Bislang fällt der Begriff des Eye-Trackings nur im Zusammenhang mit Studien von Marktforschungsinstituten oder Universitäten. Doch dies könnte sich aufgrund technischer Fortschritte bei der Kameratechnik und der dazugehörigen Software bald ändern. Ob ein Einsatz solcher Kameras in Kaufhäusern oder im Einzelhandel überhaupt möglich ist, soll hier näher beleuchtet werden.

Definition Eye-Tracking

Mit Eye-Tracking bezeichnet man das Aufzeichnen der hauptsächlich aus Fixationen (Punkte, die man genau betrachtet), Sakkaden (schnellen Augenbewegungen) und Regressionen bestehenden Blickbewegungen einer Person. Dadurch lassen sich u.a. das Suchverhalten und die Aufmerksamkeitsdauer einer Person ermitteln und lassen sich so Rückschlüsse über weitgehend unbewusste Wahrnehmungs-, Aufmerksamkeits- und Informationsverarbeitungsprozesse ziehen.

Kunden als Probanden

Bislang wird diese Technik hauptsächlich von Marktforschungsinstituten oder für wissenschaftliche Studien eingesetzt, um ein besseres Verständnis für das Verhalten des Kunden in einer jeweiligen Situation zu bekommen. Leider stehen für diese Auswertungen nur eine überschaubare Zahl an Probanden zur Verfügung. Dies könnte sich schlagartig ändern, wenn die Eye-Tracking Technologie salonfähig wird und man während der normalen Öffnungszeiten die Informationen über das Kundenverhalten mit Hilfe von Eye-Tracking-Kameras sammeln und anschließend automatisiert auswerten könnte.

Grün oder rot?

Die Einsatzmöglichkeiten sind nahezu unbegrenzt. Mit Hilfe der Eye-Tracking Technologie könnte zum Beispiel herausgefunden werden, welche Waren der Kunde besonders interessant findet, ob die größere Schrift den Kunden eher zum Kauf bewegt als die kleinere oder ob bestimmte Kleidungsstücke interessanter sind als andere. Es wäre sogar denkbar, dass ausgewertet wird, ob der Kunde grün oder rot besser findet. Kurz gesagt, was im Online-Handel mit Hilfe von Webseiten-Tracking Tools bereits gang und gebe ist, möchte der Einzelhandel auch für sich entdecken.

Rechtliche Einschätzung

Sofern das Bundesdatenschutzgesetz (BDSG) Anwendung findet, ist bei der Verwendung von Videokameras grundsätzlich § 6b BDSG anwendbar. Voraussetzung für die Anwendbarkeit der Vorschrift ist der Einsatz „optisch-elektronischer Einrichtungen“ zur Beobachtung. Mit dem unspezifischen Begriff der Einrichtung hat der Gesetzgeber keine Festlegung im Hinblick auf Größe, Funktionalität oder örtliche Gebundenheit getroffen, sondern eine technikneutrale Formulierung gewählt, die Geräte jeglicher Art und Gestaltung erfasst, soweit diese für Beobachtungen geeignet sind. Somit dürften auch Videokameras hinter Spiegeln oder anderen Oberflächen erfasst sein, solange die Kamera Aufnahmen vornimmt. Dies dürfte auch unabhängig davon sein, ob der Betrachter der Oberfläche die Kamera erkennt oder nicht.

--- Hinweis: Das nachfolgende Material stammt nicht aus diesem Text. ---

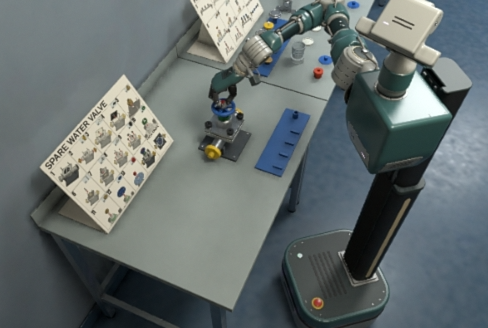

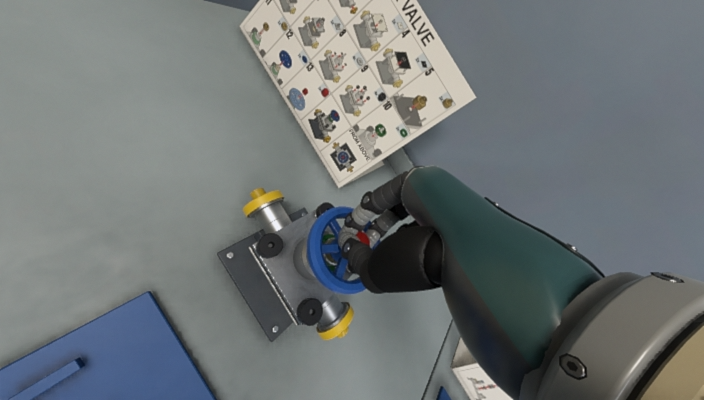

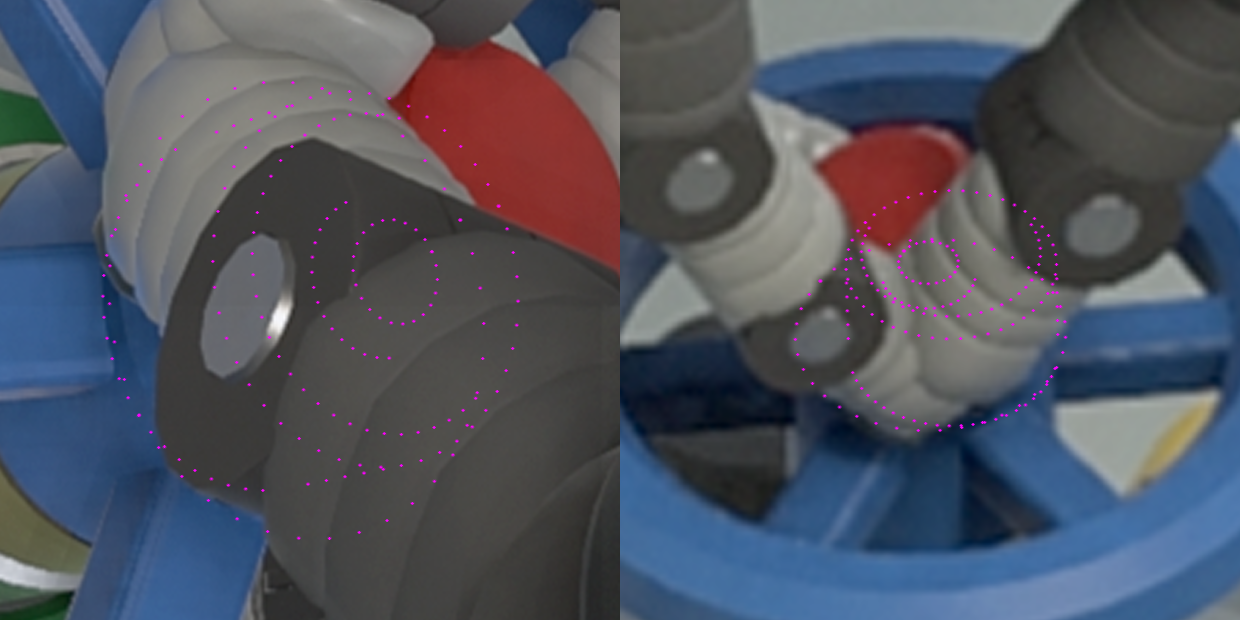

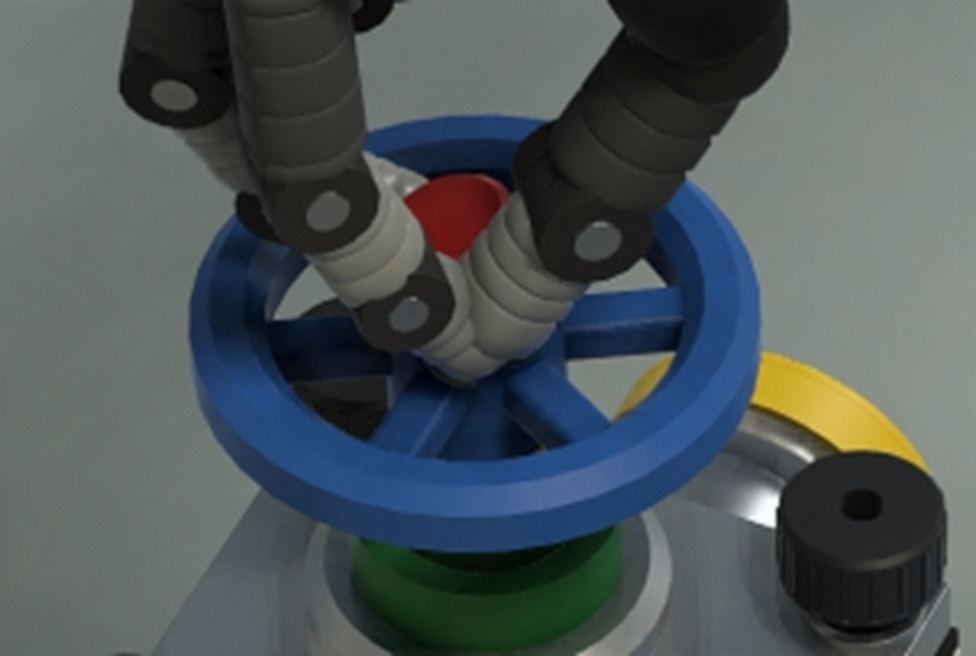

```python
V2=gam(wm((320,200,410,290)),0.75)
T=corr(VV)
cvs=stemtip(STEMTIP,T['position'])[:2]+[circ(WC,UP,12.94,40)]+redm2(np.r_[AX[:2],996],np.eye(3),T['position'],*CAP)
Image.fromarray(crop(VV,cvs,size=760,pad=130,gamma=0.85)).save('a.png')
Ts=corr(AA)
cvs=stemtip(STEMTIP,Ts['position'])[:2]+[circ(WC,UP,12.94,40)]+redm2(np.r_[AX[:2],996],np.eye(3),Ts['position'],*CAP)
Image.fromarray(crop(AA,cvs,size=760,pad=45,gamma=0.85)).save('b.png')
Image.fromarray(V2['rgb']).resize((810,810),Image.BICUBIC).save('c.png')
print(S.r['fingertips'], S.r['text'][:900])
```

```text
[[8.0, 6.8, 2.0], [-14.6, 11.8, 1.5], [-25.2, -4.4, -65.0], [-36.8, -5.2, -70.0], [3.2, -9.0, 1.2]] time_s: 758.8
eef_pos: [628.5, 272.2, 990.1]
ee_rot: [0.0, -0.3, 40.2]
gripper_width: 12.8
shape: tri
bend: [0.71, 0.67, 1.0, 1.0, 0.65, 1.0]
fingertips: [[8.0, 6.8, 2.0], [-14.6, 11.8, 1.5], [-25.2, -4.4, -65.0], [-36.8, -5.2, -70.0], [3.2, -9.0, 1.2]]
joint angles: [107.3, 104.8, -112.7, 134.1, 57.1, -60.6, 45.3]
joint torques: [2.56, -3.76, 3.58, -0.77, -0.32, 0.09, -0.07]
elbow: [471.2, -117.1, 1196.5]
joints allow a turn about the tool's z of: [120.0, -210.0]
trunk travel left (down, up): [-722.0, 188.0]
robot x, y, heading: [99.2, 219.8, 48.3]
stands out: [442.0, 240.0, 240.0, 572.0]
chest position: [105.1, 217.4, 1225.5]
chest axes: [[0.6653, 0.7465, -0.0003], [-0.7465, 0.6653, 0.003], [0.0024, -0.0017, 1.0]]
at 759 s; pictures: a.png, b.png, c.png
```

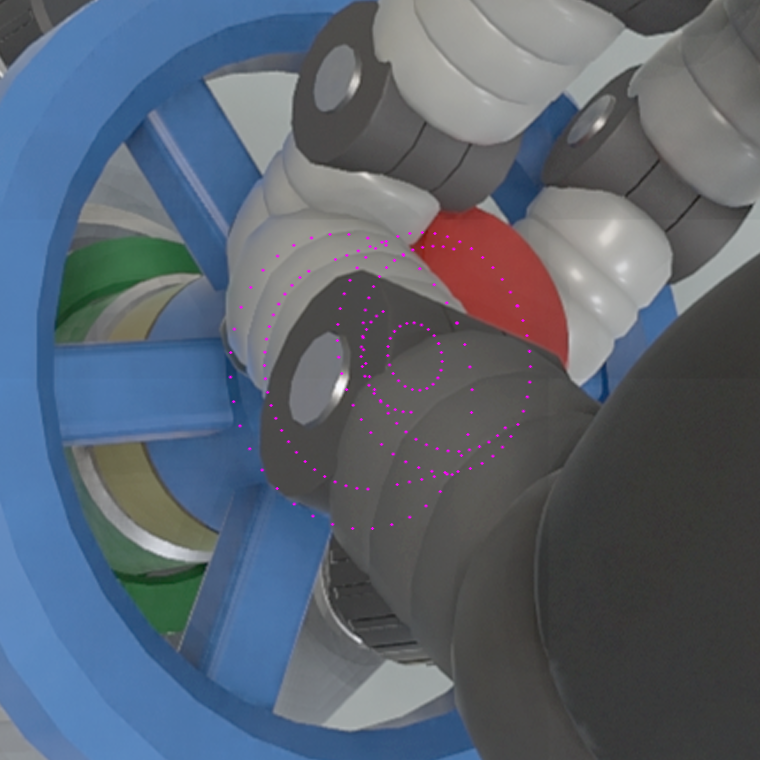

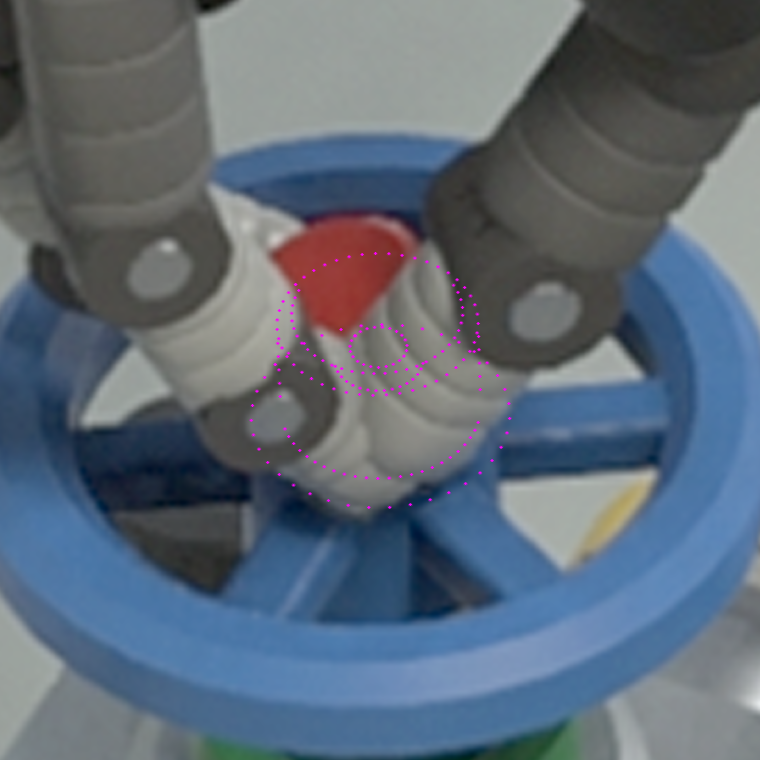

Ob das BDSG jedoch anwendbar ist, hängt von einer anderen Frage ab. Die von der Kamera aufgenommen Daten der Kunden müssen personenbezogen sein. Hierzu müssen die Daten einen Rückschluss auf eine Einzelperson zulassen, was der Fall ist, wenn anhand der gesammelten Daten die Person bestimmt werden kann oder bestimmbar ist.

Aufnahme des Gesichts

Wird das Gesicht eines Kunden von der Kamera erfasst und aufgenommen, so handelt es sich um ein personenbezogenes Datum.

Die Art. 29-Datenschutzgruppe stellte bereits 2012 klar, dass ein digitales Foto, welches das Gesicht einer oder mehrerer Personen klar erkennbar enthält, eine Identifizierung dieser Person(en) zulässt und somit als personenbezogenes Datum anzusehen ist. Natürlich sind für die Identifizierbarkeit auch weitere Faktoren, wie die Qualität des Fotos, sowie der Winkel aus dem das Foto geschossen wurde, entscheidend.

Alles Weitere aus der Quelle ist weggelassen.